Let $K$ be a compact space and let $B$ be the space of bounded Borel functions on $K$ equipped with the supremum norm. Show that simple functions (i.e. functions attaining only a finite number of values) are dense in $B$.
I have seen the proof showing simple functions are dense in $L_{p}$ space. Can't see how I can adapt it to this case.
Thanks
First Proof. Let $f$ be a bounded Borel function and $\varepsilon>0$. Let $s=\sup_{x\in K} \lvert f\rvert<\infty$, $M=\lfloor M\rfloor+1$ and $n\in\mathbb N$, such that $1/n<\varepsilon$.

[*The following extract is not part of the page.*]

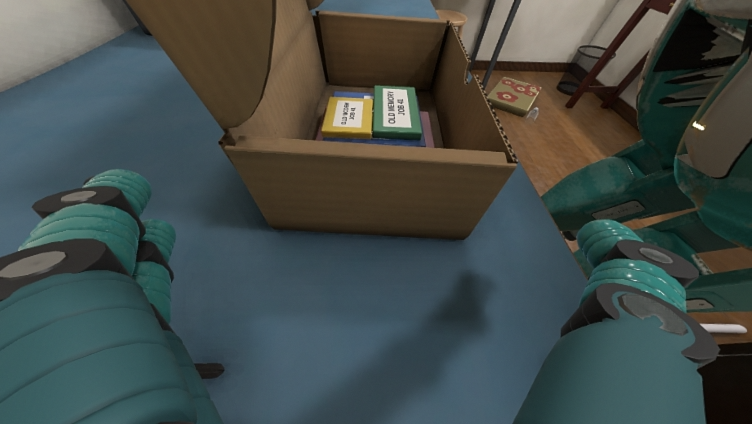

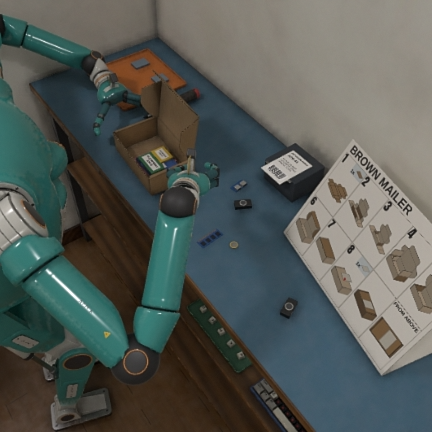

Let $$ E_{k,n}=\left\{x\in K: \frac{k}{n}\le f(x)<\frac{k+1}{n}\right\}, \quad -nM\le k\le nM. $$ Define $$ f_n=\sum_{k=-nM}^{nM} \frac{k}{n}\chi_{E_{k,n}}, $$ where $\chi_{E_{k,n}}$ is the characteristic of $E_{k,n}$. Then the range of $f_n$ is finite and $$ \|f_n-f\|_\infty\le \frac{1}{n}<\varepsilon. $$
Second Proof. This space, the $\mathscr L^\infty(K)$ is the dual of the space $\mathcal M(K)$ of complex (or signed) Borel measures on $K$ (this is not a trivial fact). But assuming this, what you want to show becomes very simple, as it suffices to show that if $\mu\in\mathcal M(K)$, and $\int_K f\,d\mu=0$, for every Borel $f$ with finite range, then $\mu=0$. Or equivalently: if $\int_K \chi\,d\mu=0$, for every Borel characteristic, then $\mu=0$. Or equivalently: if $\mu(E)=0$, for every Borel $E$, then $\mu=0$.